Wenige Tiere sind symbolisch so aufgeladen wie der „König der Lüfte“, er steht in einer über Jahrtausende hinweg entwickelten Erzähl- und Darstellungstradition. Bis heute wird er als Sinnbild der Herrschaftsmacht in der Tradition des Römischen Reiches als heraldische Figur eingesetzt, in der christlichen Ikonographie erscheint er meist als Attribut des Evangelisten Johannes und als Symbol für die Himmelfahrt Christi. Die römische und griechische Mythologie wiederum kennt ihn an vielen Stellen, die bekannteste Erzählungen sind wohl der Ganymed-Mythos, in dem sich Zeus in einen Adler verwandelt, und die Prometheus-Sage, in welcher der Adler Aithon dem Titan Prometheus täglich seine Leber entreißt.
In vielen Darstellungen wird das majestätische Tier im Flug gezeigt, so stürzt sich auf „Der gefesselte Prometheus“, gemalt von Peter Paul Rubens und dem Tiermaler Frans Snyders Aithon auf sein Opfer. Auch auf Giovanni Battista Palumbas „Zeus als Adler entführt Ganymed“ breitet der Adler seine Schwingen aus, in seinen Krallen Ganymed, den Schnabel geöffnet.

Auch das Tier auf dem hier vorliegenden Gemälde „Adler im Greifflug“ hat seine Krallen in der Luft ausgestreckt, der Jäger ist bereit, jederzeit seine Beute zu ergreifen. Dennoch bleibt sein Schnabel verschlossen, der nach rechts gewandte Kopf steht ruhig, schützend breitet er, einem Wappentier gleich, seine Schwingen aus. Die Länge des Halses und die Profilansicht des Kopfes wiederum stellen zudem eine Verbindung zum Adler als Gemeine Figur der Heraldik her.
Das Werk ist unsigniert, ungewöhnlich für eine solch beeindruckende Arbeit. Auch das langgezogene Querformat ist außergewöhnlich, wie die Farbränder zeigen, wurde das Bild vor der Rahmung nicht beschnitten. Es ist auf Unteransicht konzipiert, der Hals des Adlers erscheint verlängt, erst die richtige Perspektive sorgt für eine naturalistische Proportion und Farbwirkung. Auch die eher flächige Malweise, die nicht auf Nahansicht angelegt ist, sondern sich erst mit einem gewissen Abstand entfaltet, weist auf eine Platzierung über den Köpfen der Betrachter hin.  Das Format in Kombination mit der unteransichtigen Konzeption lässt vermuten, dass das Bild ursprünglich in ein herrschaftliches Treppenhaus oder einem repräsentativen Saal eingebettet hing, etwa über einem Türstock.

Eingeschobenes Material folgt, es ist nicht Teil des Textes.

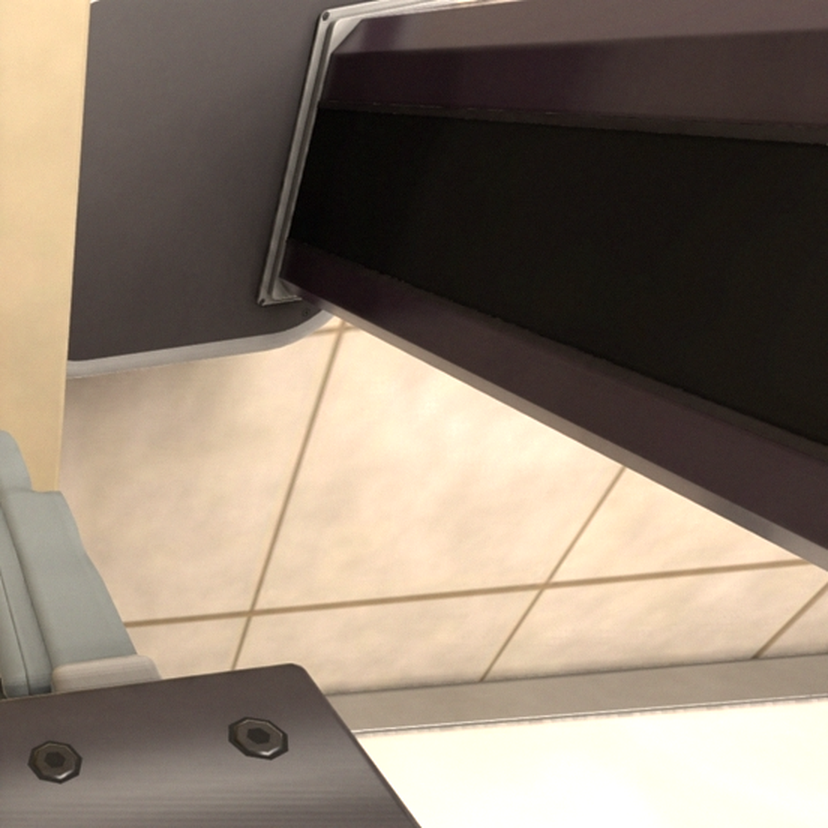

Möglicherweise war das Gemälde Teil eines größeren Bildprogramms und wurde mit anderen Werken korrespondierend gehängt. In einen jagdlichen Kontext würde der Adler eben thematisch wie kompositorisch passen, denn die Beizjagd wurde nicht nur mit Falken, sondern auch mit den weit größeren Adlern betrieben.
Bei dem hier dargestellten Greifvogel handelt es sich sehr wahrscheinlich um einen jungen Steinadler, ein heute bedrohtes, im Alpenraum vor 1800 aber weitaus häufiger anzutreffendes Tier. Es braucht mehrere Jahre, bis sich die endgültige dunkle Federzeichnung eines Steinadlers, auch als Goldadler bekannt, ausgeprägt hat. Der Jagdvogel hat eine beeindruckende Spannweite von bis zu 230 cm und eine Körperhöhe von bis zu 100 cm – der Adler im Greifflug wird also nicht nur naturnah, sondern tatsächlich lebensgroß gezeigt.
Aus stilistischen Gesichtspunkten lässt sich annehmen, dass dieses Gemälde im ausgehenden 18. Jahrhundert im Alpenraum entstand. Großes Interesse zeigt der Künstler nicht nur am Adler als Symbol, sondern auch an der naturalistischen Darstellung eines prächtigen Tieres der Gattung Aquila chrysaetos.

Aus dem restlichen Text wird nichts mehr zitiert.